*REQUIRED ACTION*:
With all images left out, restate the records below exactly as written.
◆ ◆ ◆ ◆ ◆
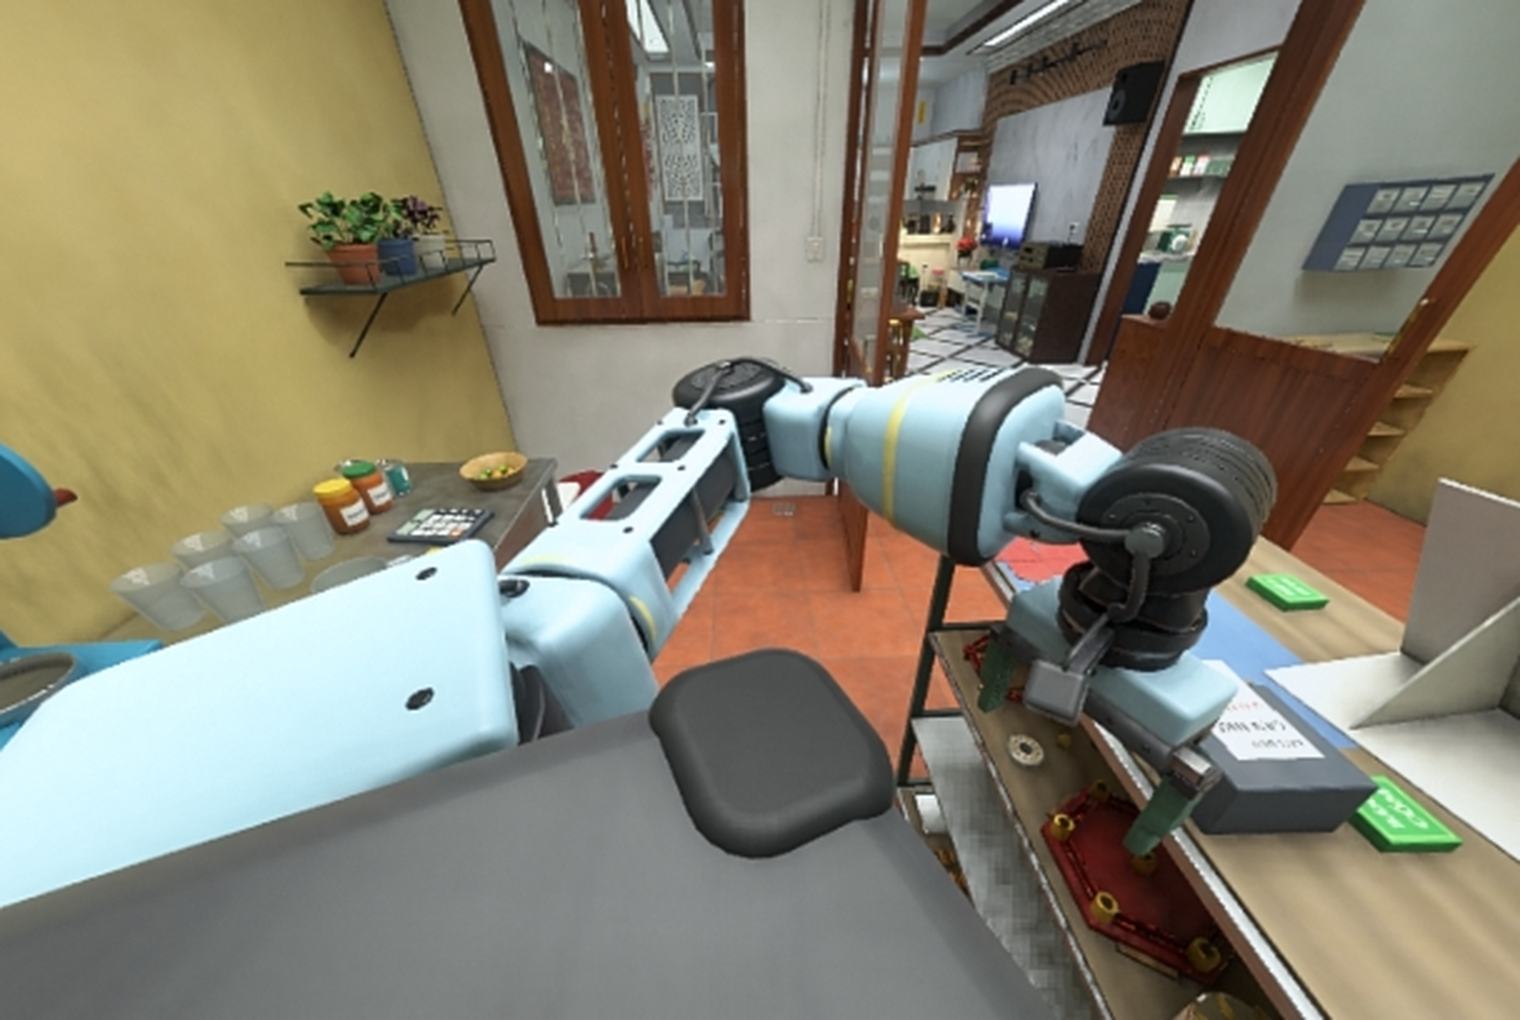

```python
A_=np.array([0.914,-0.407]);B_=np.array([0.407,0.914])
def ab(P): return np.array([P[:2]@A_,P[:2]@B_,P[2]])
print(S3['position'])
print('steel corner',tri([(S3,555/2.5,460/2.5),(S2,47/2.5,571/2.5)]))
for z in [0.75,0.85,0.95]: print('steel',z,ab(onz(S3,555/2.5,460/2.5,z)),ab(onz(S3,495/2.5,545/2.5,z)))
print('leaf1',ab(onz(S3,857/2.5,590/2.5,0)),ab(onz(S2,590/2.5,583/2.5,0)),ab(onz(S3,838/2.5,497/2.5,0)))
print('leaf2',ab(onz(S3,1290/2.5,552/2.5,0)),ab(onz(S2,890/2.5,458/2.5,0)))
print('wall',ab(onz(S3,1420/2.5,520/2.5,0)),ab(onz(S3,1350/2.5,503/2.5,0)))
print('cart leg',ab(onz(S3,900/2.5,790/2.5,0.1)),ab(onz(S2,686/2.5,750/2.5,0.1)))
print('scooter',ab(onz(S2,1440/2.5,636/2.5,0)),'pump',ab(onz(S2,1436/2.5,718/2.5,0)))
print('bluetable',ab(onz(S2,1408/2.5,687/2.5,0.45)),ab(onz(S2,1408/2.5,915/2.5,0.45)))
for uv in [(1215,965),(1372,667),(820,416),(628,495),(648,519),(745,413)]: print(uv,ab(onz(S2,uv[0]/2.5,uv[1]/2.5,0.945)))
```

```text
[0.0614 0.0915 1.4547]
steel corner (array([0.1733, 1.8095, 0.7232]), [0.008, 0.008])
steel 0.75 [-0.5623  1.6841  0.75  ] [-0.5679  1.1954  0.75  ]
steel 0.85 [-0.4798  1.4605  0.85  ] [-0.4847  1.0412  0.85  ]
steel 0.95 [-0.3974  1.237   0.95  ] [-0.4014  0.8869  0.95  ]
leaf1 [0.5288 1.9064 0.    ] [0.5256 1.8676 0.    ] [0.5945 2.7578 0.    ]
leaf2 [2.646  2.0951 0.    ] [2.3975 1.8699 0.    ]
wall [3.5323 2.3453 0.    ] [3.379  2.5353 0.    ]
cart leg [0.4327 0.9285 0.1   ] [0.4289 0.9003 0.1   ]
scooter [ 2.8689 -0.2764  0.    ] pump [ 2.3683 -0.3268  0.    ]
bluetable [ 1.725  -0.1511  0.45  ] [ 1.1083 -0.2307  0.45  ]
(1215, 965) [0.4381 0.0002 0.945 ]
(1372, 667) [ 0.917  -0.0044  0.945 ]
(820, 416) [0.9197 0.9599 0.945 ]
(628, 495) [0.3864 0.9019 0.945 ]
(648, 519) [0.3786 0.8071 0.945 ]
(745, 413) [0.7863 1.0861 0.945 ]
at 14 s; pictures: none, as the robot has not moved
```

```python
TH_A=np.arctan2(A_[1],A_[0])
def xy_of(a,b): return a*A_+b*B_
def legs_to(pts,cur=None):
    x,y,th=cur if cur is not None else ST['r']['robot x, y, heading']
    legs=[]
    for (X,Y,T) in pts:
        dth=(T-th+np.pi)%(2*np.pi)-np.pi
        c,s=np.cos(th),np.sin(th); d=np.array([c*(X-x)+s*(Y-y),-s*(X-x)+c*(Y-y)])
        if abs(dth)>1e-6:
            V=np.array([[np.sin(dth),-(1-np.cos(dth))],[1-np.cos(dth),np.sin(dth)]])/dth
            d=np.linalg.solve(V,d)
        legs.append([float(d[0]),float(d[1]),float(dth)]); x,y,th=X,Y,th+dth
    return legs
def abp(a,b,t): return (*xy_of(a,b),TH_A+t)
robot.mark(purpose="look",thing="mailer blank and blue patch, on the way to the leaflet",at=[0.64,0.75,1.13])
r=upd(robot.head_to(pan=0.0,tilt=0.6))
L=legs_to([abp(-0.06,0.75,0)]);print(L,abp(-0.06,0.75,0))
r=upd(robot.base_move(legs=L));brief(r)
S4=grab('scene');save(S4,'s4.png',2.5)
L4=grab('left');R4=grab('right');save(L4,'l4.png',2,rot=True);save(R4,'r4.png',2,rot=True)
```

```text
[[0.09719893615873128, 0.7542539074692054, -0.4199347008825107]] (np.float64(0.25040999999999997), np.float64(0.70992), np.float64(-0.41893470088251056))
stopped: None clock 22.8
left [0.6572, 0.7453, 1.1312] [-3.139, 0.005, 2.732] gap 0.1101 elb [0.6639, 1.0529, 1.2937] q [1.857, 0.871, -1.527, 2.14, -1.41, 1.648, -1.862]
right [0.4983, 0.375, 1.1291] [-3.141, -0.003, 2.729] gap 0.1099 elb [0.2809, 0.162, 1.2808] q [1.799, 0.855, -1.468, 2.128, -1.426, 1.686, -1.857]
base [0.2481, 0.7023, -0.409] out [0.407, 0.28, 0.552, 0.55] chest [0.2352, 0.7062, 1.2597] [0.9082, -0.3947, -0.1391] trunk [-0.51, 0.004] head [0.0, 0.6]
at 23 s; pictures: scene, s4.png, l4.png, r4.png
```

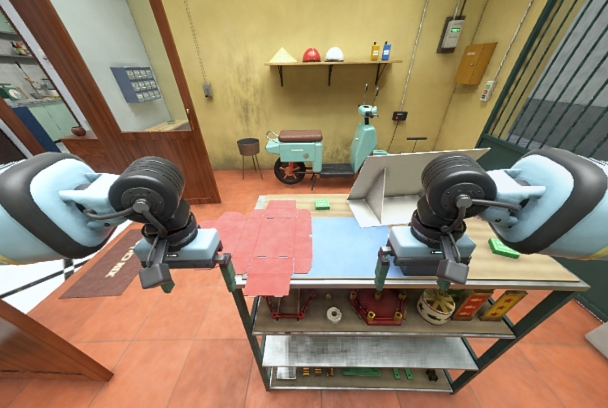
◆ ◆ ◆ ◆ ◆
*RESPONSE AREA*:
```python
A_=np.array([0.914,-0.407]);B_=np.array([0.407,0.914])
def ab(P): return np.array([P[:2]@A_,P[:2]@B_,P[2]])
print(S3['position'])
print('steel corner',tri([(S3,555/2.5,460/2.5),(S2,47/2.5,571/2.5)]))
for z in [0.75,0.85,0.95]: print('steel',z,ab(onz(S3,555/2.5,460/2.5,z)),ab(onz(S3,495/2.5,545/2.5,z)))
print('leaf1',ab(onz(S3,857/2.5,590/2.5,0)),ab(onz(S2,590/2.5,583/2.5,0)),ab(onz(S3,838/2.5,497/2.5,0)))
print('leaf2',ab(onz(S3,1290/2.5,552/2.5,0)),ab(onz(S2,890/2.5,458/2.5,0)))
print('wall',ab(onz(S3,1420/2.5,520/2.5,0)),ab(onz(S3,1350/2.5,503/2.5,0)))
print('cart leg',ab(onz(S3,900/2.5,790/2.5,0.1)),ab(onz(S2,686/2.5,750/2.5,0.1)))
print('scooter',ab(onz(S2,1440/2.5,636/2.5,0)),'pump',ab(onz(S2,1436/2.5,718/2.5,0)))
print('bluetable',ab(onz(S2,1408/2.5,687/2.5,0.45)),ab(onz(S2,1408/2.5,915/2.5,0.45)))
for uv in [(1215,965),(1372,667),(820,416),(628,495),(648,519),(745,413)]: print(uv,ab(onz(S2,uv[0]/2.5,uv[1]/2.5,0.945)))
```

```text
[0.0614 0.0915 1.4547]
steel corner (array([0.1733, 1.8095, 0.7232]), [0.008, 0.008])
steel 0.75 [-0.5623  1.6841  0.75  ] [-0.5679  1.1954  0.75  ]
steel 0.85 [-0.4798  1.4605  0.85  ] [-0.4847  1.0412  0.85  ]
steel 0.95 [-0.3974  1.237   0.95  ] [-0.4014  0.8869  0.95  ]
leaf1 [0.5288 1.9064 0.    ] [0.5256 1.8676 0.    ] [0.5945 2.7578 0.    ]
leaf2 [2.646  2.0951 0.    ] [2.3975 1.8699 0.    ]
wall [3.5323 2.3453 0.    ] [3.379  2.5353 0.    ]
cart leg [0.4327 0.9285 0.1   ] [0.4289 0.9003 0.1   ]
scooter [ 2.8689 -0.2764  0.    ] pump [ 2.3683 -0.3268  0.    ]
bluetable [ 1.725  -0.1511  0.45  ] [ 1.1083 -0.2307  0.45  ]
(1215, 965) [0.4381 0.0002 0.945 ]
(1372, 667) [ 0.917  -0.0044  0.945 ]
(820, 416) [0.9197 0.9599 0.945 ]
(628, 495) [0.3864 0.9019 0.945 ]
(648, 519) [0.3786 0.8071 0.945 ]
(745, 413) [0.7863 1.0861 0.945 ]
at 14 s; pictures: none, as the robot has not moved
```

```python
TH_A=np.arctan2(A_[1],A_[0])
def xy_of(a,b): return a*A_+b*B_
def legs_to(pts,cur=None):
    x,y,th=cur if cur is not None else ST['r']['robot x, y, heading']
    legs=[]
    for (X,Y,T) in pts:
        dth=(T-th+np.pi)%(2*np.pi)-np.pi
        c,s=np.cos(th),np.sin(th); d=np.array([c*(X-x)+s*(Y-y),-s*(X-x)+c*(Y-y)])
        if abs(dth)>1e-6:
            V=np.array([[np.sin(dth),-(1-np.cos(dth))],[1-np.cos(dth),np.sin(dth)]])/dth
            d=np.linalg.solve(V,d)
        legs.append([float(d[0]),float(d[1]),float(dth)]); x,y,th=X,Y,th+dth
    return legs
def abp(a,b,t): return (*xy_of(a,b),TH_A+t)
robot.mark(purpose="look",thing="mailer blank and blue patch, on the way to the leaflet",at=[0.64,0.75,1.13])
r=upd(robot.head_to(pan=0.0,tilt=0.6))
L=legs_to([abp(-0.06,0.75,0)]);print(L,abp(-0.06,0.75,0))
r=upd(robot.base_move(legs=L));brief(r)
S4=grab('scene');save(S4,'s4.png',2.5)
L4=grab('left');R4=grab('right');save(L4,'l4.png',2,rot=True);save(R4,'r4.png',2,rot=True)
```

```text
[[0.09719893615873128, 0.7542539074692054, -0.4199347008825107]] (np.float64(0.25040999999999997), np.float64(0.70992), np.float64(-0.41893470088251056))
stopped: None clock 22.8
left [0.6572, 0.7453, 1.1312] [-3.139, 0.005, 2.732] gap 0.1101 elb [0.6639, 1.0529, 1.2937] q [1.857, 0.871, -1.527, 2.14, -1.41, 1.648, -1.862]
right [0.4983, 0.375, 1.1291] [-3.141, -0.003, 2.729] gap 0.1099 elb [0.2809, 0.162, 1.2808] q [1.799, 0.855, -1.468, 2.128, -1.426, 1.686, -1.857]
base [0.2481, 0.7023, -0.409] out [0.407, 0.28, 0.552, 0.55] chest [0.2352, 0.7062, 1.2597] [0.9082, -0.3947, -0.1391] trunk [-0.51, 0.004] head [0.0, 0.6]
at 23 s; pictures: scene, s4.png, l4.png, r4.png
```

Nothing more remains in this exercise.